Банкетная кампания была составной частью тактики Союза освобождения осени 1904 года; помимо организации банкетов, она предполагала создание профессиональных союзов (адвокатов, инженеров, профессоров, писателей и т. д.), принятие радикальных резолюций в земских и дворянских собраниях. По мнению лидеров Союза, это с неизбежностью вынудило бы правящий режим идти на уступки. Причем даже малейшие колебания власти означали бы качественное изменение политической ситуации. По словам П. Б. Струве,
при самодержавии Россия находится в состоянии скрытой или, вернее, вогнутой внутрь хронической революции, которая неизбежно перейдет в острую форму, если не будет предпринята крупная реформа.
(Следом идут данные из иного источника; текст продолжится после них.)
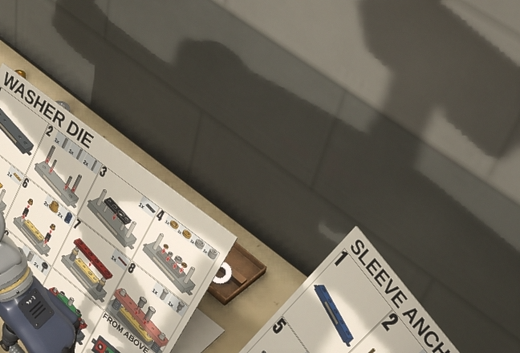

Маленькая конституция может или, вернее, должна породить дальнейшее политическое движение, которое в случае упорства правящих классов неизбежно приведет к большой революции.
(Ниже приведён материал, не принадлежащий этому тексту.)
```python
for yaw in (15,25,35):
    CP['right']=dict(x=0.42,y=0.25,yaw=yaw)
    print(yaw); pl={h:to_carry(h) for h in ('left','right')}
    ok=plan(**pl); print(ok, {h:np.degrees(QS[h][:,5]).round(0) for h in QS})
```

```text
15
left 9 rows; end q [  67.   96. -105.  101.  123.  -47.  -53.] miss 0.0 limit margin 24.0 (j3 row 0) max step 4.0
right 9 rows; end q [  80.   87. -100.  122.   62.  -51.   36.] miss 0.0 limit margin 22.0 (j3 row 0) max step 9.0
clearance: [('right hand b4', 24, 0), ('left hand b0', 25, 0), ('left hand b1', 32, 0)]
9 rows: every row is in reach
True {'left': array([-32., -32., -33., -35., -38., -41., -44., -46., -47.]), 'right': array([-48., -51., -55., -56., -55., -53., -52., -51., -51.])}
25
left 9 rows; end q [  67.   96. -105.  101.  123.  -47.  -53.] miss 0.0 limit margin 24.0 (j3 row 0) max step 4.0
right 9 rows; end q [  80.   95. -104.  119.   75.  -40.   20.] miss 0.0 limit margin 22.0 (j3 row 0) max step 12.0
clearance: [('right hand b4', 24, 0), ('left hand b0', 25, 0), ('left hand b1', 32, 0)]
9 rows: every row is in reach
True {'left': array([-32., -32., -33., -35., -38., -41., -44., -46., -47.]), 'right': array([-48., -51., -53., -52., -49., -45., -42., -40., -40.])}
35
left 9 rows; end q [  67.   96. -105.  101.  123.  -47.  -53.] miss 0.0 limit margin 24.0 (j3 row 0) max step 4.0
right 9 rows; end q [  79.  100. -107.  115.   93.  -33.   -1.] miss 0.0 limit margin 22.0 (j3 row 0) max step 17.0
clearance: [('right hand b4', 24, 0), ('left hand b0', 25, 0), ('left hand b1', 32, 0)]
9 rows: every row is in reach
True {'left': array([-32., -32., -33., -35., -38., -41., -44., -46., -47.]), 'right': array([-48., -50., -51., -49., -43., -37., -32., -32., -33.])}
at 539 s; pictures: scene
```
Изначально предполагалось назначить все банкеты на 20 ноября или же близкие к нему даты. В действительности они организовывались и в ноябре — декабре 1904 года. В некоторых случаях (например, в Иркутске, Красноярске, Симферополе, Томске) банкеты состоялись и в январе — феврале 1905 года.
В итоге в 34 городах прошло свыше 120 банкетов. Около 50 тысяч человек приняли в них участие. Больше всего участников банкетная кампания собрала в Саратове — около 1500 человек. На банкете в Киеве было 100 человек. Выступали Е. Н. Трубецкой, С. Н. Булгаков, Л. А. Куперник. 21 ноября 1904 года в Санкт-Петербурге на банкет пришли 650 представителей либеральной общественности: адвокатов, литераторов, земских деятелей. Председательствовал В. Г. Короленко. Все присутствовавшие подписались под резолюциями Союза освобождения. В столице прошли три банкета, а также собрания адвокатов, учителей, профессуры, артистов. В тот же день, 21 ноября, банкет должен был состояться в Москве, в ресторане «Эрмитаж». Обер-полицмейстер его запретил. Собрались в ресторане «Континенталь». Пришли около 150 человек. Пели «Марсельезу» и «Дубинушку». Тогда же в Москве было проведено общее собрание присяжных поверенных и их помощников, которые, солидаризировавшись с решениями земского съезда от 6–9 ноября, вынесли резолюцию с требованием учреждения законодательного представительства. Всего в Москве прошли три банкета. Помимо адвокатов, собрания провели врачи, инженеры. Волнения охватили Московский университет, Бестужевские курсы, Петровско-Разумовскую академию. Студенческие демонстрации прошли на Страстном бульваре, Дмитровке, на Тверском бульваре, Арбате.